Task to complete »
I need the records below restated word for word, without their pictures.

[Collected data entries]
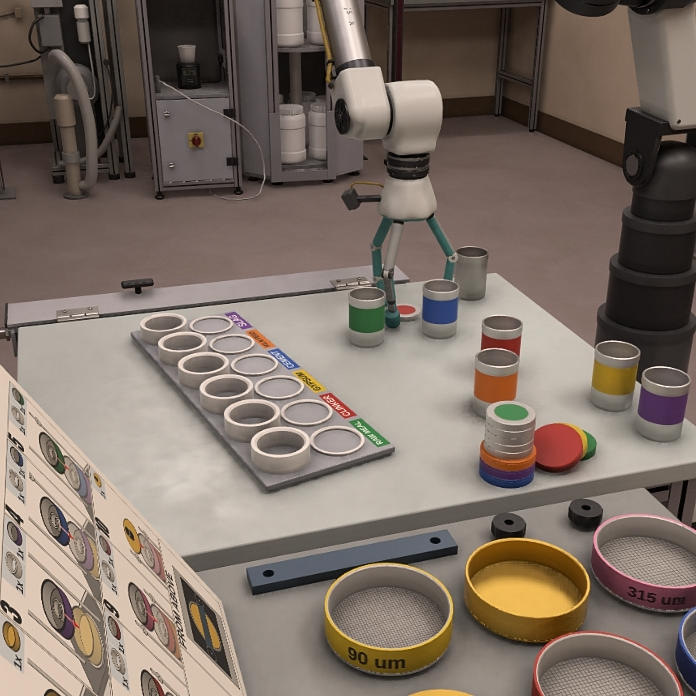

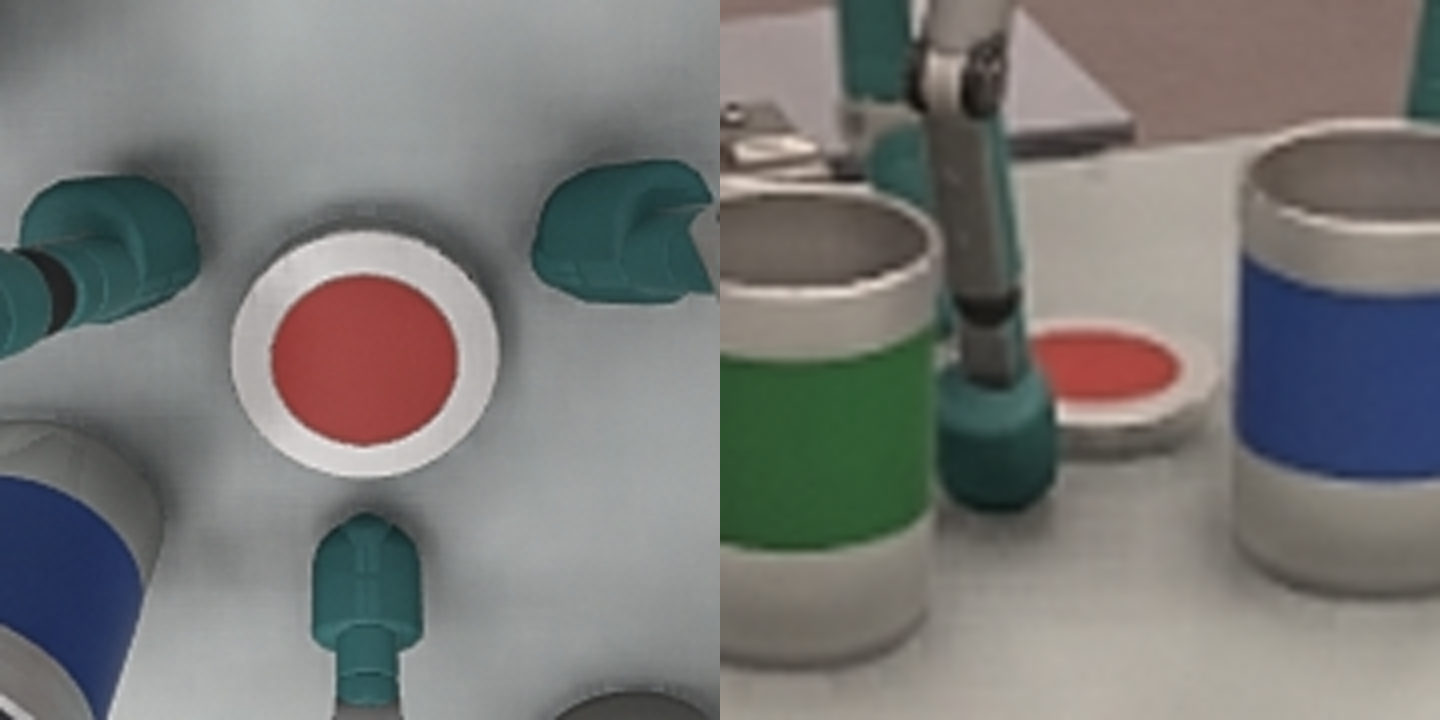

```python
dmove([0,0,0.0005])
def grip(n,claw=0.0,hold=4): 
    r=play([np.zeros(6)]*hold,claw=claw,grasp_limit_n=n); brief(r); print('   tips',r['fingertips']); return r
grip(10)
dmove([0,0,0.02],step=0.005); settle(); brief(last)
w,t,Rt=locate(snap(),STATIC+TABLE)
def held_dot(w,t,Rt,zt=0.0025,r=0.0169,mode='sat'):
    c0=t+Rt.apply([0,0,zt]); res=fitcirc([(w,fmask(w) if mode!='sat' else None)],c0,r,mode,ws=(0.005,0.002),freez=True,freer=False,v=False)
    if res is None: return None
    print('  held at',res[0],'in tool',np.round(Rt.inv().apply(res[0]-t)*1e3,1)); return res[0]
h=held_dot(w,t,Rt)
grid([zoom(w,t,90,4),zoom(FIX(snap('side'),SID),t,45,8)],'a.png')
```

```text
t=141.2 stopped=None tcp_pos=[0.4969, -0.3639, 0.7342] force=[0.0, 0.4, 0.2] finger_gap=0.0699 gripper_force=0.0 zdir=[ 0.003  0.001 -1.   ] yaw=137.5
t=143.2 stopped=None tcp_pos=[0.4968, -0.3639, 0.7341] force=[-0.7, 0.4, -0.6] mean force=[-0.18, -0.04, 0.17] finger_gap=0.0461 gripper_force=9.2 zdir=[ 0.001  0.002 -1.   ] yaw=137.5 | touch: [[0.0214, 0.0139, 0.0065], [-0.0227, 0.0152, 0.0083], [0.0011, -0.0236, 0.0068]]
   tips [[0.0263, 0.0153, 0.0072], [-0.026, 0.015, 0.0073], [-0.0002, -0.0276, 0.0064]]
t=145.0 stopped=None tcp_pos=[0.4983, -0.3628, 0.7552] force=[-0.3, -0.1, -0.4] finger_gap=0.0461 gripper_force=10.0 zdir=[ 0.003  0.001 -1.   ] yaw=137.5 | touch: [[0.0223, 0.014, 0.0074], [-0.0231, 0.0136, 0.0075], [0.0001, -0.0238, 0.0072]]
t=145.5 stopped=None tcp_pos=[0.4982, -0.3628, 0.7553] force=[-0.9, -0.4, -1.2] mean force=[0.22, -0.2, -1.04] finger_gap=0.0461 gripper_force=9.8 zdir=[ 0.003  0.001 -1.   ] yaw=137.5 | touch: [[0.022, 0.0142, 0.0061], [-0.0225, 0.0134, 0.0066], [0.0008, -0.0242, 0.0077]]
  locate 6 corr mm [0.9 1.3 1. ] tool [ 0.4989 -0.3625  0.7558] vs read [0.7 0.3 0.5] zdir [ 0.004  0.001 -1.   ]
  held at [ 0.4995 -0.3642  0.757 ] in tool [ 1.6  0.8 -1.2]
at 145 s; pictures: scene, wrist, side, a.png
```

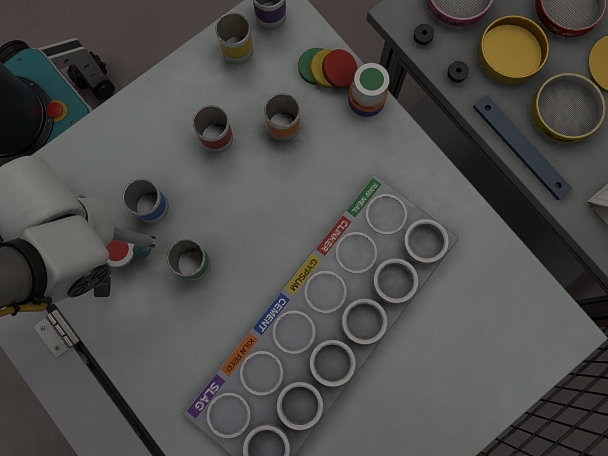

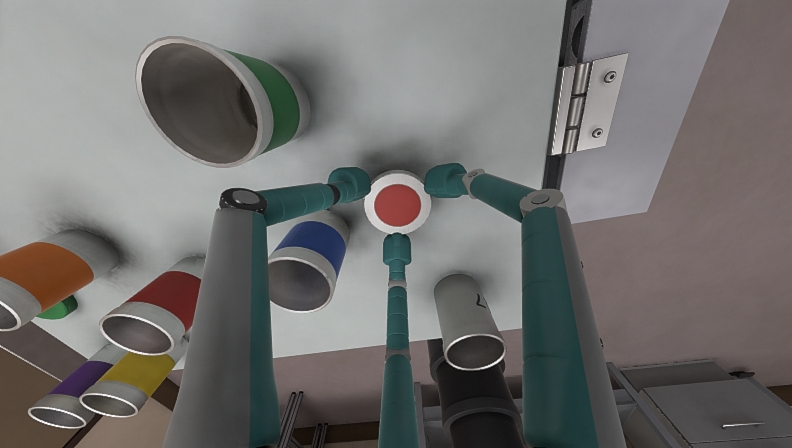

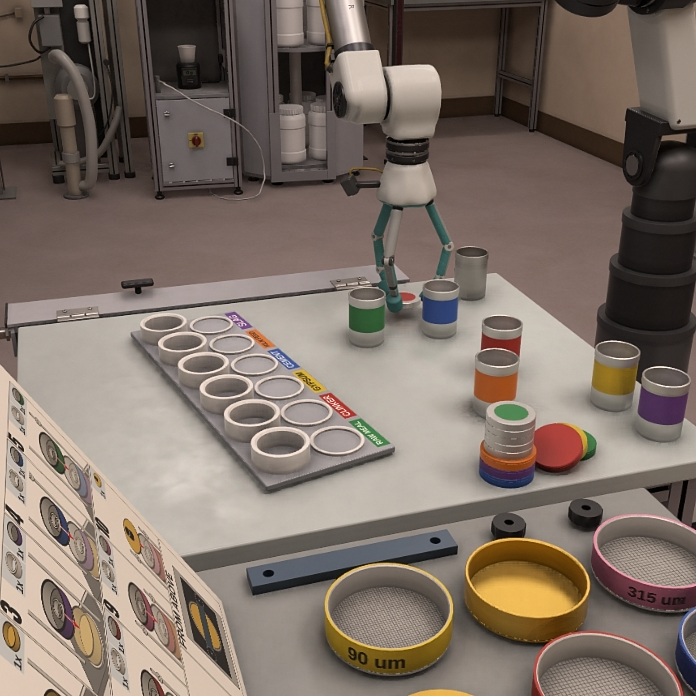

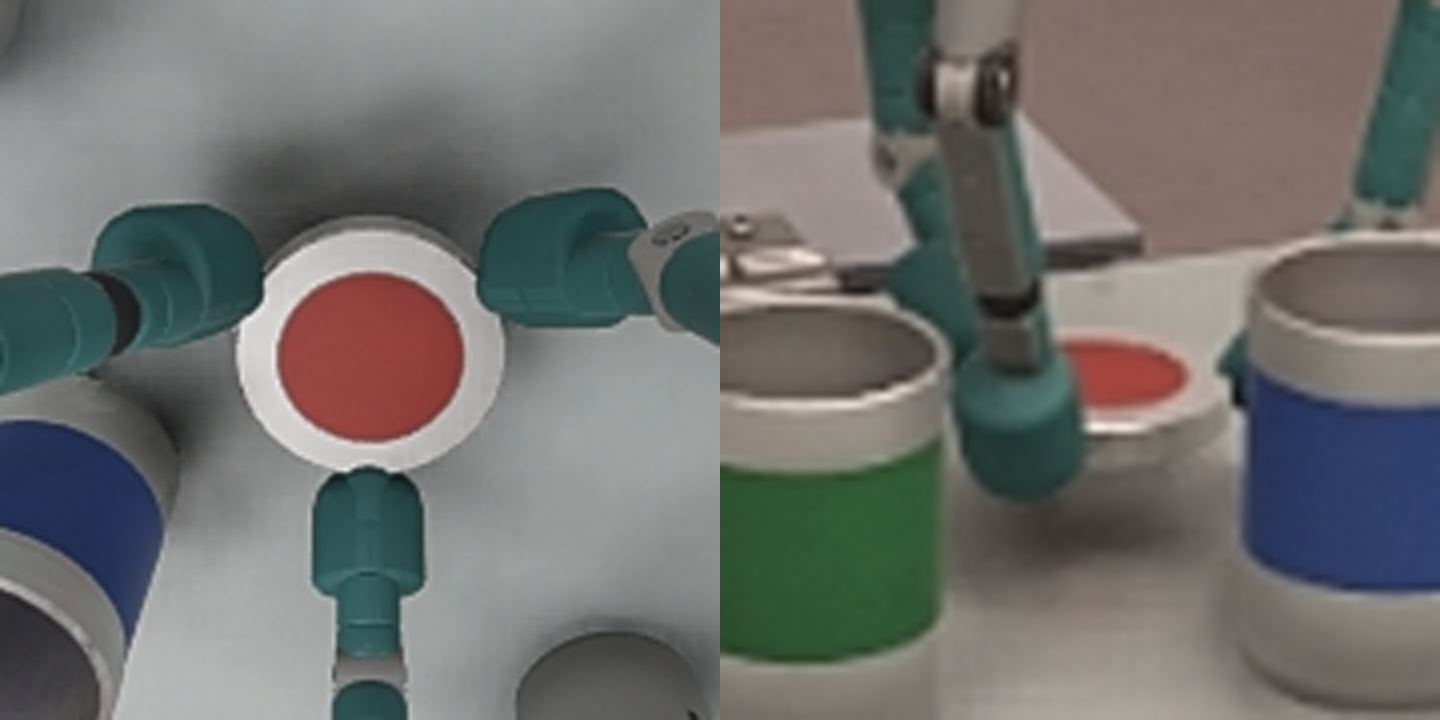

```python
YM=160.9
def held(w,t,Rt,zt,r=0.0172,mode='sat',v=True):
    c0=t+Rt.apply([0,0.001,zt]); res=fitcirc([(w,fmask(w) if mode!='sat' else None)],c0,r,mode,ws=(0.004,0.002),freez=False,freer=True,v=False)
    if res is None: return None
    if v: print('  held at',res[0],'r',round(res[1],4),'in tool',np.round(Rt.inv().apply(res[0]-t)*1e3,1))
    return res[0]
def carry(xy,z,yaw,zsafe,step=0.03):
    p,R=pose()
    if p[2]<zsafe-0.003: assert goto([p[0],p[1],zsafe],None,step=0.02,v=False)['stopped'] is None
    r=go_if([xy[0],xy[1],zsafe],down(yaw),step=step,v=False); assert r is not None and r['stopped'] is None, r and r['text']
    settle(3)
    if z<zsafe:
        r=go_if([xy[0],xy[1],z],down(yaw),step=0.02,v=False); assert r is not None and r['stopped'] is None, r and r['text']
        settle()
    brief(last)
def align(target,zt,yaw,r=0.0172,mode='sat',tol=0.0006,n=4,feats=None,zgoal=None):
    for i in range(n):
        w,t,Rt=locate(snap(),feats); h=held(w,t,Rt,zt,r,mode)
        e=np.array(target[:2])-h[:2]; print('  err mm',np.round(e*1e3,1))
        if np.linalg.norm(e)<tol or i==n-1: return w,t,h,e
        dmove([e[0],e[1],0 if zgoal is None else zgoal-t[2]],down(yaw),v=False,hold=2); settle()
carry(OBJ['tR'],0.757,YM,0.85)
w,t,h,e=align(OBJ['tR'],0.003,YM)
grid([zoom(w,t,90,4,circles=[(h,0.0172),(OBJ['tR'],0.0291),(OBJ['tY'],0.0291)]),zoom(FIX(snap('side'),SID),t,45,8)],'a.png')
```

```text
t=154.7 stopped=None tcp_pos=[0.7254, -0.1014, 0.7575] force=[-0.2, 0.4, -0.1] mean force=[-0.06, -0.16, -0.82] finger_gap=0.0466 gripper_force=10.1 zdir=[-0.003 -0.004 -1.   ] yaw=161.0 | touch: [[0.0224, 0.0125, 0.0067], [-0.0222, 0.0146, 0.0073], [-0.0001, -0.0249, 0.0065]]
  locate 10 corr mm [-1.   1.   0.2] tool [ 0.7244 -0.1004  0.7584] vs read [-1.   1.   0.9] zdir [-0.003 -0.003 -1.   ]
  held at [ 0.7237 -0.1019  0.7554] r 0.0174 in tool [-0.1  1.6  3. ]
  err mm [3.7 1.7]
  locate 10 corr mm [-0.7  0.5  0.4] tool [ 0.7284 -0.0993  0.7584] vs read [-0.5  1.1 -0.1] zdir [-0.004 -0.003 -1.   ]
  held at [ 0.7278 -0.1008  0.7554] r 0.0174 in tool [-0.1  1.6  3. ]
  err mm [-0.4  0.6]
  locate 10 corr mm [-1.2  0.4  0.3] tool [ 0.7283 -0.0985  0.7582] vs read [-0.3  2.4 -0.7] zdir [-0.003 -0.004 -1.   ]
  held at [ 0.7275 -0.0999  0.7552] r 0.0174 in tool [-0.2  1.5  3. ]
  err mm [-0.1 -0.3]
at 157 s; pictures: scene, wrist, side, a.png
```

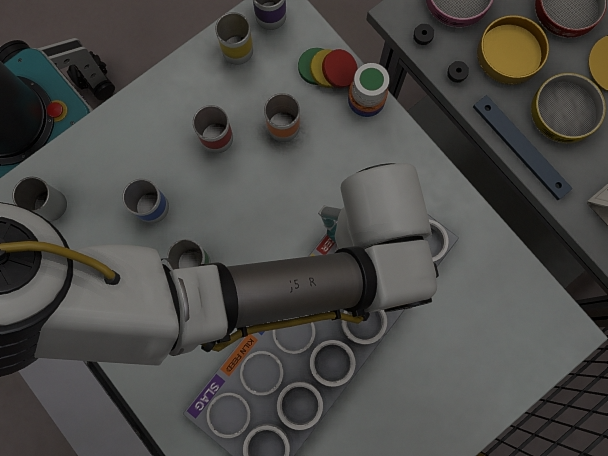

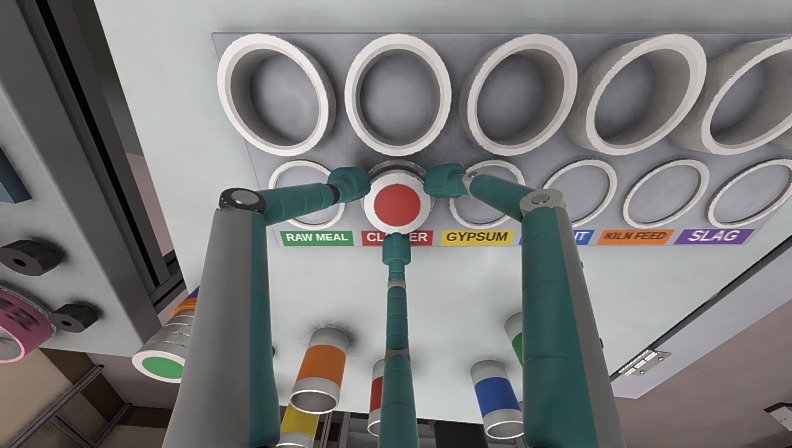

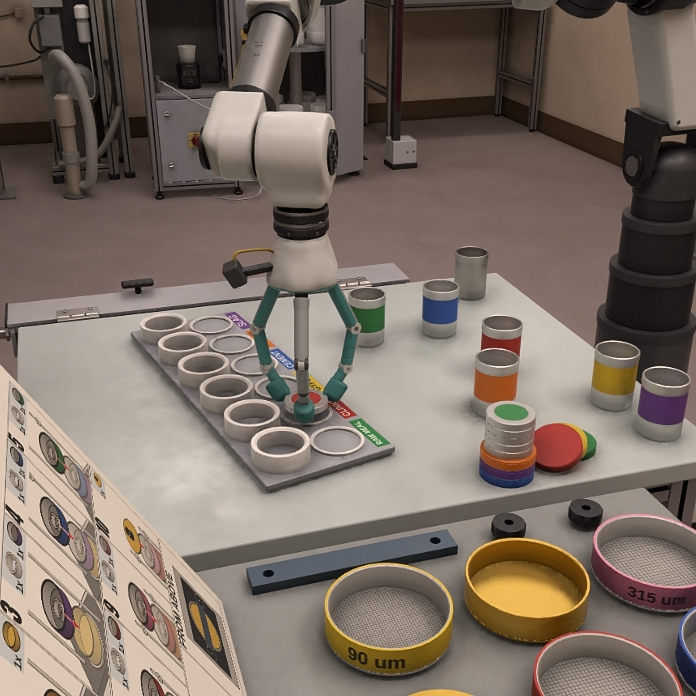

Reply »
```python
dmove([0,0,0.0005])
def grip(n,claw=0.0,hold=4): 
    r=play([np.zeros(6)]*hold,claw=claw,grasp_limit_n=n); brief(r); print('   tips',r['fingertips']); return r
grip(10)
dmove([0,0,0.02],step=0.005); settle(); brief(last)
w,t,Rt=locate(snap(),STATIC+TABLE)
def held_dot(w,t,Rt,zt=0.0025,r=0.0169,mode='sat'):
    c0=t+Rt.apply([0,0,zt]); res=fitcirc([(w,fmask(w) if mode!='sat' else None)],c0,r,mode,ws=(0.005,0.002),freez=True,freer=False,v=False)
    if res is None: return None
    print('  held at',res[0],'in tool',np.round(Rt.inv().apply(res[0]-t)*1e3,1)); return res[0]
h=held_dot(w,t,Rt)
grid([zoom(w,t,90,4),zoom(FIX(snap('side'),SID),t,45,8)],'a.png')
```

```text
t=141.2 stopped=None tcp_pos=[0.4969, -0.3639, 0.7342] force=[0.0, 0.4, 0.2] finger_gap=0.0699 gripper_force=0.0 zdir=[ 0.003  0.001 -1.   ] yaw=137.5
t=143.2 stopped=None tcp_pos=[0.4968, -0.3639, 0.7341] force=[-0.7, 0.4, -0.6] mean force=[-0.18, -0.04, 0.17] finger_gap=0.0461 gripper_force=9.2 zdir=[ 0.001  0.002 -1.   ] yaw=137.5 | touch: [[0.0214, 0.0139, 0.0065], [-0.0227, 0.0152, 0.0083], [0.0011, -0.0236, 0.0068]]
   tips [[0.0263, 0.0153, 0.0072], [-0.026, 0.015, 0.0073], [-0.0002, -0.0276, 0.0064]]
t=145.0 stopped=None tcp_pos=[0.4983, -0.3628, 0.7552] force=[-0.3, -0.1, -0.4] finger_gap=0.0461 gripper_force=10.0 zdir=[ 0.003  0.001 -1.   ] yaw=137.5 | touch: [[0.0223, 0.014, 0.0074], [-0.0231, 0.0136, 0.0075], [0.0001, -0.0238, 0.0072]]
t=145.5 stopped=None tcp_pos=[0.4982, -0.3628, 0.7553] force=[-0.9, -0.4, -1.2] mean force=[0.22, -0.2, -1.04] finger_gap=0.0461 gripper_force=9.8 zdir=[ 0.003  0.001 -1.   ] yaw=137.5 | touch: [[0.022, 0.0142, 0.0061], [-0.0225, 0.0134, 0.0066], [0.0008, -0.0242, 0.0077]]
  locate 6 corr mm [0.9 1.3 1. ] tool [ 0.4989 -0.3625  0.7558] vs read [0.7 0.3 0.5] zdir [ 0.004  0.001 -1.   ]
  held at [ 0.4995 -0.3642  0.757 ] in tool [ 1.6  0.8 -1.2]
at 145 s; pictures: scene, wrist, side, a.png
```





```python
YM=160.9
def held(w,t,Rt,zt,r=0.0172,mode='sat',v=True):
    c0=t+Rt.apply([0,0.001,zt]); res=fitcirc([(w,fmask(w) if mode!='sat' else None)],c0,r,mode,ws=(0.004,0.002),freez=False,freer=True,v=False)
    if res is None: return None
    if v: print('  held at',res[0],'r',round(res[1],4),'in tool',np.round(Rt.inv().apply(res[0]-t)*1e3,1))
    return res[0]
def carry(xy,z,yaw,zsafe,step=0.03):
    p,R=pose()
    if p[2]<zsafe-0.003: assert goto([p[0],p[1],zsafe],None,step=0.02,v=False)['stopped'] is None
    r=go_if([xy[0],xy[1],zsafe],down(yaw),step=step,v=False); assert r is not None and r['stopped'] is None, r and r['text']
    settle(3)
    if z<zsafe:
        r=go_if([xy[0],xy[1],z],down(yaw),step=0.02,v=False); assert r is not None and r['stopped'] is None, r and r['text']
        settle()
    brief(last)
def align(target,zt,yaw,r=0.0172,mode='sat',tol=0.0006,n=4,feats=None,zgoal=None):
    for i in range(n):
        w,t,Rt=locate(snap(),feats); h=held(w,t,Rt,zt,r,mode)
        e=np.array(target[:2])-h[:2]; print('  err mm',np.round(e*1e3,1))
        if np.linalg.norm(e)<tol or i==n-1: return w,t,h,e
        dmove([e[0],e[1],0 if zgoal is None else zgoal-t[2]],down(yaw),v=False,hold=2); settle()
carry(OBJ['tR'],0.757,YM,0.85)
w,t,h,e=align(OBJ['tR'],0.003,YM)
grid([zoom(w,t,90,4,circles=[(h,0.0172),(OBJ['tR'],0.0291),(OBJ['tY'],0.0291)]),zoom(FIX(snap('side'),SID),t,45,8)],'a.png')
```

```text
t=154.7 stopped=None tcp_pos=[0.7254, -0.1014, 0.7575] force=[-0.2, 0.4, -0.1] mean force=[-0.06, -0.16, -0.82] finger_gap=0.0466 gripper_force=10.1 zdir=[-0.003 -0.004 -1.   ] yaw=161.0 | touch: [[0.0224, 0.0125, 0.0067], [-0.0222, 0.0146, 0.0073], [-0.0001, -0.0249, 0.0065]]
  locate 10 corr mm [-1.   1.   0.2] tool [ 0.7244 -0.1004  0.7584] vs read [-1.   1.   0.9] zdir [-0.003 -0.003 -1.   ]
  held at [ 0.7237 -0.1019  0.7554] r 0.0174 in tool [-0.1  1.6  3. ]
  err mm [3.7 1.7]
  locate 10 corr mm [-0.7  0.5  0.4] tool [ 0.7284 -0.0993  0.7584] vs read [-0.5  1.1 -0.1] zdir [-0.004 -0.003 -1.   ]
  held at [ 0.7278 -0.1008  0.7554] r 0.0174 in tool [-0.1  1.6  3. ]
  err mm [-0.4  0.6]
  locate 10 corr mm [-1.2  0.4  0.3] tool [ 0.7283 -0.0985  0.7582] vs read [-0.3  2.4 -0.7] zdir [-0.003 -0.004 -1.   ]
  held at [ 0.7275 -0.0999  0.7552] r 0.0174 in tool [-0.2  1.5  3. ]
  err mm [-0.1 -0.3]
at 157 s; pictures: scene, wrist, side, a.png
```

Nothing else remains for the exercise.